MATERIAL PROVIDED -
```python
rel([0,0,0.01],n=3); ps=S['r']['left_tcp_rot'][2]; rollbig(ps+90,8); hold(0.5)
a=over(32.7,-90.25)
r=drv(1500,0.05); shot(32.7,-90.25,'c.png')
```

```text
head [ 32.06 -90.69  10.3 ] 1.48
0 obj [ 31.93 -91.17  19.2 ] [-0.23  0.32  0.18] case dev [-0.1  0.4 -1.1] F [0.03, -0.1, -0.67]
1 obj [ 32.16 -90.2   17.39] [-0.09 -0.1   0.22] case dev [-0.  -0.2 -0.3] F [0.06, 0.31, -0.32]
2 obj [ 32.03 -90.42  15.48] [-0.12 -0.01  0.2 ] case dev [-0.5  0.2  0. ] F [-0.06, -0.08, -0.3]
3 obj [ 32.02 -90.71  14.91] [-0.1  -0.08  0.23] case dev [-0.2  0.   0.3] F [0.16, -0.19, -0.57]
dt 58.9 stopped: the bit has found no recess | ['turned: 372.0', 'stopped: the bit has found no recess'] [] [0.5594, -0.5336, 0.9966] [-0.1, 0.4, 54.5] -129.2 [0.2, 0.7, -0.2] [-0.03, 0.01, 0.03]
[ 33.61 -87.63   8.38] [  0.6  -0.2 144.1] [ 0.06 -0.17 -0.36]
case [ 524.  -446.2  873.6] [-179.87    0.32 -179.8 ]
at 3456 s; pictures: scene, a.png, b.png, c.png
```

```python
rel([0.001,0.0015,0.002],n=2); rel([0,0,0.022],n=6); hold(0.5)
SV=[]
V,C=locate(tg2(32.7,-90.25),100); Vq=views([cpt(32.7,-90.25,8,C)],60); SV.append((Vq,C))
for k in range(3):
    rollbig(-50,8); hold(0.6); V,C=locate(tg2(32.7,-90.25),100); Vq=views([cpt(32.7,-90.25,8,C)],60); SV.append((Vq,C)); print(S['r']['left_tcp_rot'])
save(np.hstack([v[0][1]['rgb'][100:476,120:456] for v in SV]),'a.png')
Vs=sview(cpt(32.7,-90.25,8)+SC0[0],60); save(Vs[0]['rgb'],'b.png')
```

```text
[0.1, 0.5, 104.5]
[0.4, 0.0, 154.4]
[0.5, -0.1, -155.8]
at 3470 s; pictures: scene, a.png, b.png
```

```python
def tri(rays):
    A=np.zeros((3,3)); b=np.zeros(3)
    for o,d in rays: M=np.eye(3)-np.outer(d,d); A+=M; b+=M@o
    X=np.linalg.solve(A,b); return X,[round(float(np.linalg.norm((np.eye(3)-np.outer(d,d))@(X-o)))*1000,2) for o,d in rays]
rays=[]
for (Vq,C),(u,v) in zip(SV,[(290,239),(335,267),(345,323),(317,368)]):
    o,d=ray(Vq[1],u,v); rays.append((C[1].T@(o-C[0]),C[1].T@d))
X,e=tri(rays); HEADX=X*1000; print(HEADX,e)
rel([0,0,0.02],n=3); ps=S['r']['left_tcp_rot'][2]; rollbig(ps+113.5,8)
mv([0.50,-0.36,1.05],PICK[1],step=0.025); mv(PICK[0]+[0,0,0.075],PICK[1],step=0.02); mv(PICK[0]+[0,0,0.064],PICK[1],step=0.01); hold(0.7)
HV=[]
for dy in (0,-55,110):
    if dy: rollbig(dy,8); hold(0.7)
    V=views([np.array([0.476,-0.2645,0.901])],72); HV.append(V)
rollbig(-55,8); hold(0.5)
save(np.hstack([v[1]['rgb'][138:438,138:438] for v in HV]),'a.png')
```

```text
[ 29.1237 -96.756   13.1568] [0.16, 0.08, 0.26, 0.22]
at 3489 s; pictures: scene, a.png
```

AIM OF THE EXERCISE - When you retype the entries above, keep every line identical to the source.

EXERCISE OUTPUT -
```python
rel([0,0,0.01],n=3); ps=S['r']['left_tcp_rot'][2]; rollbig(ps+90,8); hold(0.5)
a=over(32.7,-90.25)
r=drv(1500,0.05); shot(32.7,-90.25,'c.png')
```

```text
head [ 32.06 -90.69  10.3 ] 1.48
0 obj [ 31.93 -91.17  19.2 ] [-0.23  0.32  0.18] case dev [-0.1  0.4 -1.1] F [0.03, -0.1, -0.67]
1 obj [ 32.16 -90.2   17.39] [-0.09 -0.1   0.22] case dev [-0.  -0.2 -0.3] F [0.06, 0.31, -0.32]
2 obj [ 32.03 -90.42  15.48] [-0.12 -0.01  0.2 ] case dev [-0.5  0.2  0. ] F [-0.06, -0.08, -0.3]
3 obj [ 32.02 -90.71  14.91] [-0.1  -0.08  0.23] case dev [-0.2  0.   0.3] F [0.16, -0.19, -0.57]
dt 58.9 stopped: the bit has found no recess | ['turned: 372.0', 'stopped: the bit has found no recess'] [] [0.5594, -0.5336, 0.9966] [-0.1, 0.4, 54.5] -129.2 [0.2, 0.7, -0.2] [-0.03, 0.01, 0.03]
[ 33.61 -87.63   8.38] [  0.6  -0.2 144.1] [ 0.06 -0.17 -0.36]
case [ 524.  -446.2  873.6] [-179.87    0.32 -179.8 ]
at 3456 s; pictures: scene, a.png, b.png, c.png
```

```python
rel([0.001,0.0015,0.002],n=2); rel([0,0,0.022],n=6); hold(0.5)
SV=[]
V,C=locate(tg2(32.7,-90.25),100); Vq=views([cpt(32.7,-90.25,8,C)],60); SV.append((Vq,C))
for k in range(3):
    rollbig(-50,8); hold(0.6); V,C=locate(tg2(32.7,-90.25),100); Vq=views([cpt(32.7,-90.25,8,C)],60); SV.append((Vq,C)); print(S['r']['left_tcp_rot'])
save(np.hstack([v[0][1]['rgb'][100:476,120:456] for v in SV]),'a.png')
Vs=sview(cpt(32.7,-90.25,8)+SC0[0],60); save(Vs[0]['rgb'],'b.png')
```

```text
[0.1, 0.5, 104.5]
[0.4, 0.0, 154.4]
[0.5, -0.1, -155.8]
at 3470 s; pictures: scene, a.png, b.png
```

```python
def tri(rays):
    A=np.zeros((3,3)); b=np.zeros(3)
    for o,d in rays: M=np.eye(3)-np.outer(d,d); A+=M; b+=M@o
    X=np.linalg.solve(A,b); return X,[round(float(np.linalg.norm((np.eye(3)-np.outer(d,d))@(X-o)))*1000,2) for o,d in rays]
rays=[]
for (Vq,C),(u,v) in zip(SV,[(290,239),(335,267),(345,323),(317,368)]):
    o,d=ray(Vq[1],u,v); rays.append((C[1].T@(o-C[0]),C[1].T@d))
X,e=tri(rays); HEADX=X*1000; print(HEADX,e)
rel([0,0,0.02],n=3); ps=S['r']['left_tcp_rot'][2]; rollbig(ps+113.5,8)
mv([0.50,-0.36,1.05],PICK[1],step=0.025); mv(PICK[0]+[0,0,0.075],PICK[1],step=0.02); mv(PICK[0]+[0,0,0.064],PICK[1],step=0.01); hold(0.7)
HV=[]
for dy in (0,-55,110):
    if dy: rollbig(dy,8); hold(0.7)
    V=views([np.array([0.476,-0.2645,0.901])],72); HV.append(V)
rollbig(-55,8); hold(0.5)
save(np.hstack([v[1]['rgb'][138:438,138:438] for v in HV]),'a.png')
```

```text
[ 29.1237 -96.756   13.1568] [0.16, 0.08, 0.26, 0.22]
at 3489 s; pictures: scene, a.png
```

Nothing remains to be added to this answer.